4. Materials and Methods

4.1. Sample Collection

On farms, during the rapid growth period of raccoons, a raccoon with a normal or near-normal intake of less than 50% of the average weight of the same group is called a stunted raccoon. The clinical characteristics of a sick raccoon are lethargy, small size, anemia, loose hair, slow growth, and weight loss. In this study, normal raccoons and sick raccoons were selected at 7 months of age, at the same growth period, and their weights were measured separately. Afterwards, we used microscopic venous blood smear examination for Eperythrozoon detection (at least one Eperythrozoon per 20 vision fields of the microscope or per 200 erythrocytes) [14].
Three liver tissues and spleen tissues were collected from normal and diseased raccoons dogs during the same period. The obtained tissues were cut into small pieces and divided into centrifugal tubes for rapid freezing. The rapidly frozen tissue blocks were then used for RNA-seq, miRNA, and proteomic analysis. The research was approved by the Institute of Special Animal and Plant Sciences of the Chinese Academy of Agricultural Sciences (license number ISAPSAEC-2021-61RD).

4.2. Blood Test

Blood samples were collected from raccoon dogs in each group using 10 mL EDTA (Procell Life Science&Technology Co., Ltd., Wuhan, China) anticoagulant tubes. After collecting the blood, the blood collection tube was slightly inverted and placed vertically in a centrifuge tube rack. The EDTA anticoagulated tubes containing blood were placed in a centrifuge at 3500 rpm, 4 °C for 10 min, and the supernatant was aspirated to obtain the raccoon dogs’ serum and plasma, which was subsequently dispensed into centrifuge tubes. One blood sample was used for routine blood tests and one for physiological and biochemical parameters. Finally, blood cells, liver function, lipids, electrolytes, bilirubin and glutamic-pyruvic transaminase, glutamic oxalacetic transaminase, total protein, albumin, globulin, cholesterol, high-density lipoprotein cholesterol, low-density lipoprotein cholesterol, creatine kinase, lactate dehydrogenase, serum potassium, alkaline phosphatase, triglyceride, blood sugar, and carbon dioxide binding power, total bilirubin, direct bilirubin, and indirect bilirubin were obtained using the Beckman AU480 automatic biochemistry analyzer (Vitalab Selectra E, Spankeren, The Netherlands).

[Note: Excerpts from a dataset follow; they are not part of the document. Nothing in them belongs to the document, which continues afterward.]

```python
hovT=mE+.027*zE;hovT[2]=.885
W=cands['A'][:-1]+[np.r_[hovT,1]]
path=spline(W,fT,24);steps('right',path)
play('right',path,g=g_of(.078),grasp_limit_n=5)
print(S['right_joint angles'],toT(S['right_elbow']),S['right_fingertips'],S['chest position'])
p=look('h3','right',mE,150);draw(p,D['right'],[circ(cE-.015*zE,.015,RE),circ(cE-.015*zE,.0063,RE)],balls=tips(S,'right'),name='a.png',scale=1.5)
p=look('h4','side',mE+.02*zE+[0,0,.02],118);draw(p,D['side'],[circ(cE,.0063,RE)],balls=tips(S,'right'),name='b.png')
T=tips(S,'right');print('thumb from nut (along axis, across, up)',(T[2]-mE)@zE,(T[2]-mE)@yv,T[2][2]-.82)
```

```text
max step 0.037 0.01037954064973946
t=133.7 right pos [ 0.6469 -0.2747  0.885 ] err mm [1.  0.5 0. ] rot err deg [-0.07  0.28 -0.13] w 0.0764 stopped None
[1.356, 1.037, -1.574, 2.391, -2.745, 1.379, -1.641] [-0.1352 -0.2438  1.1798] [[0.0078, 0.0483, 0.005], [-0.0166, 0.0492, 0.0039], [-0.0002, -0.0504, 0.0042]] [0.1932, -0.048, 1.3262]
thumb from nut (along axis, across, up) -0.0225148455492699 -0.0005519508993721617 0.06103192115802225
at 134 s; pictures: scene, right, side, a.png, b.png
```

4.3. Library Construction and RNA Sequencing

Total RNA was extracted from the liver and spleen tissues of raccoon dogs using an RNA extraction kit (Takara Bio Inc., Dalian, China). The extracted RNA was enriched with magnetic beads with Oligo (DT) from raccoon liver and spleen; then, the enriched mRNA was broken into shorter fragments, and the cDNA was synthesized using the obtained mRNA fragments as templates with random primers, and finally purified using the QiaQuick PCR kit (Qiagen, Germany), followed by sequencing using the Illumina Hiseq 2000 platform. The data were filtered based on raw reading output from the Illumina Hiseq 2000 platform. All downstream analyses were based on high-quality clean reads. The filtered clean reads were then spliced and compared with the database using Trinity3 software. The samples from each group were then analyzed for differential expression using DESeq1.28.0 [44].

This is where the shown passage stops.